Bringing out the Dead

Director: Martin Scorsese
Year of Release: 1999

I remember when this film came out thinking: Nic Cage...Snake Eyes (the last film I saw him in - the DePalma flop fro 1998)...mmm, no thanks. Admittedly, I wasn't deep on the Scorsese bandwagon at that point in my career. Don't get me wrong, I enjoyed many of his films, especially Good Fellas, Casino and Cape Fear (with deference to the original). But he wasn't a Director whose films I would see simply because he made them. Ever since Hugo and Shutter Island, I've started looking backward and considering what I've missed. The King of Comedy, Mean Streets, Taxi Driver and Raging Bull, to name a few are films, with a little more weight and understanding under my own belt, that I've gone back to and simply been devastated by.

So here is Bringing Out the Dead - a long way from any of the classics mentioned above, but still on the list of this great auteur's work that I felt the need to explore. I was not let down. This is a Nic Cage part - a bit looney, but still sad and lovable in his pursuit of peace within the chaos he works as an EMT in NYC. He crosses the line between poetry and brutal nonsense without much thought, overwrought by a schedule that doesn't let him sleep, a dependence on alcohol and an inability to save anyone -- his connection to his favorite drug: feeling like God.

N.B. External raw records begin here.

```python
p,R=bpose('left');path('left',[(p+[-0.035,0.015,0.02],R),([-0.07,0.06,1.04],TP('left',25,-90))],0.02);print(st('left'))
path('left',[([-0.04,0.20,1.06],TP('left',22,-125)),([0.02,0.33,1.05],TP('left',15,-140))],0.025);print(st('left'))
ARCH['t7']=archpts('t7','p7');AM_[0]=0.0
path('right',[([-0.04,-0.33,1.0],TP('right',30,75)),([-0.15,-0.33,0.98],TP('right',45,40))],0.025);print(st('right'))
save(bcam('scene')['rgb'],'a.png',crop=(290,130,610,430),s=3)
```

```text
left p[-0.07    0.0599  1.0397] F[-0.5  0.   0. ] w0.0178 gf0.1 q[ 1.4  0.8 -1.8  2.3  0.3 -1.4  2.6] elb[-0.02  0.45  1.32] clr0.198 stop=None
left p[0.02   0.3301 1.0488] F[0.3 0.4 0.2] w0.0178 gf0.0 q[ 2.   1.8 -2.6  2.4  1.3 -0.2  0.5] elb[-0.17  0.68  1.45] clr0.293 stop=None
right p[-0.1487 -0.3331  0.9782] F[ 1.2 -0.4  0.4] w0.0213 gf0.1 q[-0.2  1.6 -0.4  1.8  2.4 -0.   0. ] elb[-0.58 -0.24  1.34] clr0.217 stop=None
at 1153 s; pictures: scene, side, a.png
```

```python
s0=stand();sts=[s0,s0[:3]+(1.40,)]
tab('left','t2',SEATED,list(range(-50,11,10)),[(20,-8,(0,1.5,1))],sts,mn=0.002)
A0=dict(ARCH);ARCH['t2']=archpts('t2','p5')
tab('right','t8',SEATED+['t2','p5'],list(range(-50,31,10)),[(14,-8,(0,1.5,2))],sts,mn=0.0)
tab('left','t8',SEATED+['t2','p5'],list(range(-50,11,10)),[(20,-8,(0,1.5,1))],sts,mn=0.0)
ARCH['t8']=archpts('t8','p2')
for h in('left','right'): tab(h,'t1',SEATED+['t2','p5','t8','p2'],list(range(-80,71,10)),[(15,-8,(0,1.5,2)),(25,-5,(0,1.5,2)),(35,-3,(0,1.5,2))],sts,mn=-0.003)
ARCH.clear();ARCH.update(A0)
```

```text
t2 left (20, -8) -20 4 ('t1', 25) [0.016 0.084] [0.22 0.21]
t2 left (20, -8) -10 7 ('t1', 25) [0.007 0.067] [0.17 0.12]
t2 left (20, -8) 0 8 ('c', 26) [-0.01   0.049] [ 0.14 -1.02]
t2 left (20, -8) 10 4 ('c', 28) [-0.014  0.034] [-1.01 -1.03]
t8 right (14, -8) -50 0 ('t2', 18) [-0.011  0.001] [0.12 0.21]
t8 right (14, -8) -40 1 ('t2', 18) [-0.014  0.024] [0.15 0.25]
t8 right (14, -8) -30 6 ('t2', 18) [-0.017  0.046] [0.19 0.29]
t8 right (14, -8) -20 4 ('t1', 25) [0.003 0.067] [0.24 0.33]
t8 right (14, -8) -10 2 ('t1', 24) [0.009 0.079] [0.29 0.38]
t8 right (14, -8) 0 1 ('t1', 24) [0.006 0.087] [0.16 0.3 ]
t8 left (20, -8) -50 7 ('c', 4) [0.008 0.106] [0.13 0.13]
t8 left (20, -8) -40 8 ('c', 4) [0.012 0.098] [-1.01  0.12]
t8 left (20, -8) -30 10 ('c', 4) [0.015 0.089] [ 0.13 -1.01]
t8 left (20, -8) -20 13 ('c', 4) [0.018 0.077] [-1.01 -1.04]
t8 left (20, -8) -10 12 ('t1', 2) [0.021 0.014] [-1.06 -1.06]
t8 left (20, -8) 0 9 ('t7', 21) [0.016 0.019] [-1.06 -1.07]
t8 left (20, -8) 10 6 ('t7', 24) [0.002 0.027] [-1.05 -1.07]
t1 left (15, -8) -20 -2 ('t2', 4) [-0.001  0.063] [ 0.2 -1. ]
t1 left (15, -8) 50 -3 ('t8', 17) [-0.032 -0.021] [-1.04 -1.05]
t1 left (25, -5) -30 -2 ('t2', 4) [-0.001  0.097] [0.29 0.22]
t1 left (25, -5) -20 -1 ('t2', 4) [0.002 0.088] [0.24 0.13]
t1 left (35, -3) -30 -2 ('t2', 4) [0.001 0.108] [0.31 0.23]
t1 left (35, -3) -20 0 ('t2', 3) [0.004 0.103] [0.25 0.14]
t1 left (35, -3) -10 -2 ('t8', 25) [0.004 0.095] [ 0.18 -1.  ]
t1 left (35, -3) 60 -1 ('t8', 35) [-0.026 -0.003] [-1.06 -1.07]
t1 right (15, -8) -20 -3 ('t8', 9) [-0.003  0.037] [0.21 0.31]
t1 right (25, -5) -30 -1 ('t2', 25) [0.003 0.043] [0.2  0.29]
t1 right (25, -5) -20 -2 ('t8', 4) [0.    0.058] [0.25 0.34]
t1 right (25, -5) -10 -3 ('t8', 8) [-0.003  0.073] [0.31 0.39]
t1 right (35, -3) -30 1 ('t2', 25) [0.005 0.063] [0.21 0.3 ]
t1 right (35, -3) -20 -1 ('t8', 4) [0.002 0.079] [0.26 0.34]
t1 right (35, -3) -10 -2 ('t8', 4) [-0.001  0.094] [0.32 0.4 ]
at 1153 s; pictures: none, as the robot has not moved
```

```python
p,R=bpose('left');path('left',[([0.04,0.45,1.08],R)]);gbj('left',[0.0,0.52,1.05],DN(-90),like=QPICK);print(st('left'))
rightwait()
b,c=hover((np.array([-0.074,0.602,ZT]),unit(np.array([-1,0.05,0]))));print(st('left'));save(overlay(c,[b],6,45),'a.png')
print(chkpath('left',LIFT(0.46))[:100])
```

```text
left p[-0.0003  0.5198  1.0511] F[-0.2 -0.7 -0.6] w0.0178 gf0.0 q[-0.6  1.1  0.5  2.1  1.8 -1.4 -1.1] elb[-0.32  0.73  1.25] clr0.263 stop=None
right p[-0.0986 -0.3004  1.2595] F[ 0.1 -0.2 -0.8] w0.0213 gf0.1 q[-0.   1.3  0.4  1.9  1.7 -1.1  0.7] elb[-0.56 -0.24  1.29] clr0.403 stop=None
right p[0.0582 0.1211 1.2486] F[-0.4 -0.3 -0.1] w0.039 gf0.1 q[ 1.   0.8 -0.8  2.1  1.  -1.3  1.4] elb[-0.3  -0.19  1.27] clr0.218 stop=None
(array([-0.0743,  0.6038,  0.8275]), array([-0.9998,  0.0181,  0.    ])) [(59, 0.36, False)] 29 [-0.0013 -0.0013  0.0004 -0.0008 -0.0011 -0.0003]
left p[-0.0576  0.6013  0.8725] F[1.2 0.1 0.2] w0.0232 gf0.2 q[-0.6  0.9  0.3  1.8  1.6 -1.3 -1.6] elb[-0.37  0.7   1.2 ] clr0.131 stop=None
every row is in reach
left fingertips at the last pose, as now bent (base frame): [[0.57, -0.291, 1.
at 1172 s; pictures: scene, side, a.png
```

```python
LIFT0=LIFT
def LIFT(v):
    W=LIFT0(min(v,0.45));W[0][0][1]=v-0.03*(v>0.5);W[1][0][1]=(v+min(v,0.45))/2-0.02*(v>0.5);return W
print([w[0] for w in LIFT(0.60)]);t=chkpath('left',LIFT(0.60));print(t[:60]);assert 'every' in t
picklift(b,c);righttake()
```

The three acts via three drivers makes for a great framing device. They're all excellent and paint Cage's mood beautifully. John Goodman is his usual salt of the earth pile driver, somehow making us comfortable with the horror of this world. Ving Rhames is cool as it comes, abusing his authority in the name of the Lord to help make believers out of non-believers. Then there's Tom Sizemore who, it seems, is just being Tom Sizemore. And that's plenty and perfect for Cage's near departure at the end of the film.

The music and radio calls to the drivers are constant partners, filling in the ridiculous world outside the mobile sanctuary that is the ambulance and playing for the viewer as another character, almost like Wolfman Jack in "American Graffiti". The cinematography is, typically for Scorsese, fascinating, hyper when necessary, dead calm with forced perspectives like the two shot on Cage and Sizemore near the end of the film, all to great effect.

I tend to enjoy stories with dark, spiritual and psychological tones and Waking the Dead is rich with them.